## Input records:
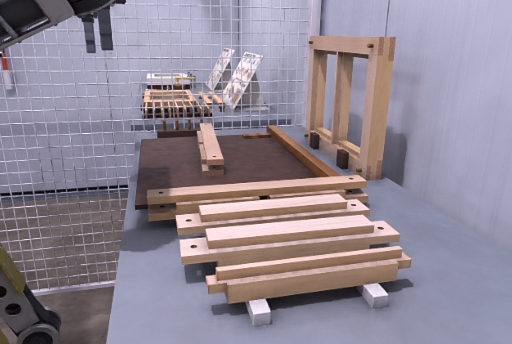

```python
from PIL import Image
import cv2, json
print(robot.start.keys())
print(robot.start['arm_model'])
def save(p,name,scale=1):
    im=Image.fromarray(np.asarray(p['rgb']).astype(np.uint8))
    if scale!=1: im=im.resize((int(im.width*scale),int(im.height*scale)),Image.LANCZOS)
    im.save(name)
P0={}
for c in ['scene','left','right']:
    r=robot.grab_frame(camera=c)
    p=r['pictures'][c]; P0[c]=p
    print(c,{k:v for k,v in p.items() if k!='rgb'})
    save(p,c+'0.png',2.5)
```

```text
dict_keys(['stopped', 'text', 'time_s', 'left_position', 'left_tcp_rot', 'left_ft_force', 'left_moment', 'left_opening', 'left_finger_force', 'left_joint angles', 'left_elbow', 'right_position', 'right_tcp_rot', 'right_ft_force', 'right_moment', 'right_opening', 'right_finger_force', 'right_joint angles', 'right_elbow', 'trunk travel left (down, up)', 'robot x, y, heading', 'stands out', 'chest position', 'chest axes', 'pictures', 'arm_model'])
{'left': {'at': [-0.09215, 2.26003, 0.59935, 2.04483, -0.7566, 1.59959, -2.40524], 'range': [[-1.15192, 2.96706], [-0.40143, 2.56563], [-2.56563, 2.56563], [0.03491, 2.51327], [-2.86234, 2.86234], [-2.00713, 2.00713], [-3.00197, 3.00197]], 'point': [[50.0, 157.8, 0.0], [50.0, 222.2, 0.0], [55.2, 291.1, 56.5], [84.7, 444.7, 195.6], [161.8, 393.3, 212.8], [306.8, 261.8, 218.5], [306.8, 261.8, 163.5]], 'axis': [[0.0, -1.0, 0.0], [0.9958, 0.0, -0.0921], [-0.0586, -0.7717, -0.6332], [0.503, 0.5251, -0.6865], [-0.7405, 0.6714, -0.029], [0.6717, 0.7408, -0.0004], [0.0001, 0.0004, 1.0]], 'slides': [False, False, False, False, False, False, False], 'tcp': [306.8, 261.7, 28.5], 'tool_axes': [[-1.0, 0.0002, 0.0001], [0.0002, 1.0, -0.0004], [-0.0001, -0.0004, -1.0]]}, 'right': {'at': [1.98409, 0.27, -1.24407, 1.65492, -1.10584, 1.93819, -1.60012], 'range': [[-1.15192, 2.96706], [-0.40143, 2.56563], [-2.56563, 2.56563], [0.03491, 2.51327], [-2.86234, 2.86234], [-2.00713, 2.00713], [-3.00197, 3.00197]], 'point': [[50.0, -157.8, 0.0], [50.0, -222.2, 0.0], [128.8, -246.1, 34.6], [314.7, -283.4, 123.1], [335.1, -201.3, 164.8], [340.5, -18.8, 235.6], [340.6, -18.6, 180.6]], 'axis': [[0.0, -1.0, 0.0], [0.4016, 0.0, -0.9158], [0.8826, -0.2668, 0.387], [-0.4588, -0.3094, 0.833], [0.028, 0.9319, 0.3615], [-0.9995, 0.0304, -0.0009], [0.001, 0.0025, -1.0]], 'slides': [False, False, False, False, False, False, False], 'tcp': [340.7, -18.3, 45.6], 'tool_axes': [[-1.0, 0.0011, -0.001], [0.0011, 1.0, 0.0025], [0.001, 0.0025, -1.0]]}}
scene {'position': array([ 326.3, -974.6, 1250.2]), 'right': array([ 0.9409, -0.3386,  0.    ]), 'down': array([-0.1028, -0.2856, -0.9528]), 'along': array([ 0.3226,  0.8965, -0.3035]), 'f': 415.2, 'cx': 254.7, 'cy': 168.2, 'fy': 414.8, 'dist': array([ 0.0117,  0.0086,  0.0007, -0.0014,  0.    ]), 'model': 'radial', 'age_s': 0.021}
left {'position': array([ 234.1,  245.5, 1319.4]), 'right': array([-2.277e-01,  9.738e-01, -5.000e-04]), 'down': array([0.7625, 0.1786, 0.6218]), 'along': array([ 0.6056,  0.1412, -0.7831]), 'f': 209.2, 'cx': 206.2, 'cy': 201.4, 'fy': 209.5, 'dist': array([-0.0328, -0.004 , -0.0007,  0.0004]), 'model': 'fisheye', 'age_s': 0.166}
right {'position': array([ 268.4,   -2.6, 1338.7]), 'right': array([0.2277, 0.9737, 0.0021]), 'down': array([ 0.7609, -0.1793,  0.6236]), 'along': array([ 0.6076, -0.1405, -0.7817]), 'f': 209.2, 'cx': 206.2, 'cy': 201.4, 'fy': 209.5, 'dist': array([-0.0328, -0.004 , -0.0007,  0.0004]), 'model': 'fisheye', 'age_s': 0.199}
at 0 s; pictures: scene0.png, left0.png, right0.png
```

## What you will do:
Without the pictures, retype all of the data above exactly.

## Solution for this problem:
```python
from PIL import Image
import cv2, json
print(robot.start.keys())
print(robot.start['arm_model'])
def save(p,name,scale=1):
    im=Image.fromarray(np.asarray(p['rgb']).astype(np.uint8))
    if scale!=1: im=im.resize((int(im.width*scale),int(im.height*scale)),Image.LANCZOS)
    im.save(name)
P0={}
for c in ['scene','left','right']:
    r=robot.grab_frame(camera=c)
    p=r['pictures'][c]; P0[c]=p
    print(c,{k:v for k,v in p.items() if k!='rgb'})
    save(p,c+'0.png',2.5)
```

```text
dict_keys(['stopped', 'text', 'time_s', 'left_position', 'left_tcp_rot', 'left_ft_force', 'left_moment', 'left_opening', 'left_finger_force', 'left_joint angles', 'left_elbow', 'right_position', 'right_tcp_rot', 'right_ft_force', 'right_moment', 'right_opening', 'right_finger_force', 'right_joint angles', 'right_elbow', 'trunk travel left (down, up)', 'robot x, y, heading', 'stands out', 'chest position', 'chest axes', 'pictures', 'arm_model'])
{'left': {'at': [-0.09215, 2.26003, 0.59935, 2.04483, -0.7566, 1.59959, -2.40524], 'range': [[-1.15192, 2.96706], [-0.40143, 2.56563], [-2.56563, 2.56563], [0.03491, 2.51327], [-2.86234, 2.86234], [-2.00713, 2.00713], [-3.00197, 3.00197]], 'point': [[50.0, 157.8, 0.0], [50.0, 222.2, 0.0], [55.2, 291.1, 56.5], [84.7, 444.7, 195.6], [161.8, 393.3, 212.8], [306.8, 261.8, 218.5], [306.8, 261.8, 163.5]], 'axis': [[0.0, -1.0, 0.0], [0.9958, 0.0, -0.0921], [-0.0586, -0.7717, -0.6332], [0.503, 0.5251, -0.6865], [-0.7405, 0.6714, -0.029], [0.6717, 0.7408, -0.0004], [0.0001, 0.0004, 1.0]], 'slides': [False, False, False, False, False, False, False], 'tcp': [306.8, 261.7, 28.5], 'tool_axes': [[-1.0, 0.0002, 0.0001], [0.0002, 1.0, -0.0004], [-0.0001, -0.0004, -1.0]]}, 'right': {'at': [1.98409, 0.27, -1.24407, 1.65492, -1.10584, 1.93819, -1.60012], 'range': [[-1.15192, 2.96706], [-0.40143, 2.56563], [-2.56563, 2.56563], [0.03491, 2.51327], [-2.86234, 2.86234], [-2.00713, 2.00713], [-3.00197, 3.00197]], 'point': [[50.0, -157.8, 0.0], [50.0, -222.2, 0.0], [128.8, -246.1, 34.6], [314.7, -283.4, 123.1], [335.1, -201.3, 164.8], [340.5, -18.8, 235.6], [340.6, -18.6, 180.6]], 'axis': [[0.0, -1.0, 0.0], [0.4016, 0.0, -0.9158], [0.8826, -0.2668, 0.387], [-0.4588, -0.3094, 0.833], [0.028, 0.9319, 0.3615], [-0.9995, 0.0304, -0.0009], [0.001, 0.0025, -1.0]], 'slides': [False, False, False, False, False, False, False], 'tcp': [340.7, -18.3, 45.6], 'tool_axes': [[-1.0, 0.0011, -0.001], [0.0011, 1.0, 0.0025], [0.001, 0.0025, -1.0]]}}
scene {'position': array([ 326.3, -974.6, 1250.2]), 'right': array([ 0.9409, -0.3386,  0.    ]), 'down': array([-0.1028, -0.2856, -0.9528]), 'along': array([ 0.3226,  0.8965, -0.3035]), 'f': 415.2, 'cx': 254.7, 'cy': 168.2, 'fy': 414.8, 'dist': array([ 0.0117,  0.0086,  0.0007, -0.0014,  0.    ]), 'model': 'radial', 'age_s': 0.021}
left {'position': array([ 234.1,  245.5, 1319.4]), 'right': array([-2.277e-01,  9.738e-01, -5.000e-04]), 'down': array([0.7625, 0.1786, 0.6218]), 'along': array([ 0.6056,  0.1412, -0.7831]), 'f': 209.2, 'cx': 206.2, 'cy': 201.4, 'fy': 209.5, 'dist': array([-0.0328, -0.004 , -0.0007,  0.0004]), 'model': 'fisheye', 'age_s': 0.166}
right {'position': array([ 268.4,   -2.6, 1338.7]), 'right': array([0.2277, 0.9737, 0.0021]), 'down': array([ 0.7609, -0.1793,  0.6236]), 'along': array([ 0.6076, -0.1405, -0.7817]), 'f': 209.2, 'cx': 206.2, 'cy': 201.4, 'fy': 209.5, 'dist': array([-0.0328, -0.004 , -0.0007,  0.0004]), 'model': 'fisheye', 'age_s': 0.199}
at 0 s; pictures: scene0.png, left0.png, right0.png
```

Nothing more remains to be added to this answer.